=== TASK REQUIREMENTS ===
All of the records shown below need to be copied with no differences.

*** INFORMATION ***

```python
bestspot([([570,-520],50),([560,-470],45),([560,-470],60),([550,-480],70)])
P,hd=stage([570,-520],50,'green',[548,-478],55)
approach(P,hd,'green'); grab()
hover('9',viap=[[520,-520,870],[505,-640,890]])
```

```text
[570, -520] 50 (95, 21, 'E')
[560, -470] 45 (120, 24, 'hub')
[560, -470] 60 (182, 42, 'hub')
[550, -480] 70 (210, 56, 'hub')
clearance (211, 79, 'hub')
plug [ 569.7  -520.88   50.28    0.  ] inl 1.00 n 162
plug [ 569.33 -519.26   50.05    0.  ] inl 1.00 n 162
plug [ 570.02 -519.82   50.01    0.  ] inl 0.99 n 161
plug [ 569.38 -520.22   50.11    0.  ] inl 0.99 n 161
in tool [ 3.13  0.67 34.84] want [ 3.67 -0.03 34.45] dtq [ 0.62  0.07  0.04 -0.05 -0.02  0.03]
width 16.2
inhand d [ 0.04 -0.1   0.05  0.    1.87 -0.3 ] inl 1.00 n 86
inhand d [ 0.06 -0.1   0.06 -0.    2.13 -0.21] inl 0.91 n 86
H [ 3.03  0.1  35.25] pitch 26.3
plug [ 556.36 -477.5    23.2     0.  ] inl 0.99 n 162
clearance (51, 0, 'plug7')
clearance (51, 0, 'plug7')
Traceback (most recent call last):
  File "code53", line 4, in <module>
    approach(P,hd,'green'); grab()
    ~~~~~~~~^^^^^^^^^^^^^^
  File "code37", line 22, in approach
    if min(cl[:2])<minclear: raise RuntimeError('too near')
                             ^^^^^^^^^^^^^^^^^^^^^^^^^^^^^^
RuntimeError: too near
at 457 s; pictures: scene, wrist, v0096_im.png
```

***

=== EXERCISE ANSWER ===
```python
bestspot([([570,-520],50),([560,-470],45),([560,-470],60),([550,-480],70)])
P,hd=stage([570,-520],50,'green',[548,-478],55)
approach(P,hd,'green'); grab()
hover('9',viap=[[520,-520,870],[505,-640,890]])
```

```text
[570, -520] 50 (95, 21, 'E')
[560, -470] 45 (120, 24, 'hub')
[560, -470] 60 (182, 42, 'hub')
[550, -480] 70 (210, 56, 'hub')
clearance (211, 79, 'hub')
plug [ 569.7  -520.88   50.28    0.  ] inl 1.00 n 162
plug [ 569.33 -519.26   50.05    0.  ] inl 1.00 n 162
plug [ 570.02 -519.82   50.01    0.  ] inl 0.99 n 161
plug [ 569.38 -520.22   50.11    0.  ] inl 0.99 n 161
in tool [ 3.13  0.67 34.84] want [ 3.67 -0.03 34.45] dtq [ 0.62  0.07  0.04 -0.05 -0.02  0.03]
width 16.2
inhand d [ 0.04 -0.1   0.05  0.    1.87 -0.3 ] inl 1.00 n 86
inhand d [ 0.06 -0.1   0.06 -0.    2.13 -0.21] inl 0.91 n 86
H [ 3.03  0.1  35.25] pitch 26.3
plug [ 556.36 -477.5    23.2     0.  ] inl 0.99 n 162
clearance (51, 0, 'plug7')
clearance (51, 0, 'plug7')
Traceback (most recent call last):
  File "code53", line 4, in <module>
    approach(P,hd,'green'); grab()
    ~~~~~~~~^^^^^^^^^^^^^^
  File "code37", line 22, in approach
    if min(cl[:2])<minclear: raise RuntimeError('too near')
                             ^^^^^^^^^^^^^^^^^^^^^^^^^^^^^^
RuntimeError: too near
at 457 s; pictures: scene, wrist, v0096_im.png
```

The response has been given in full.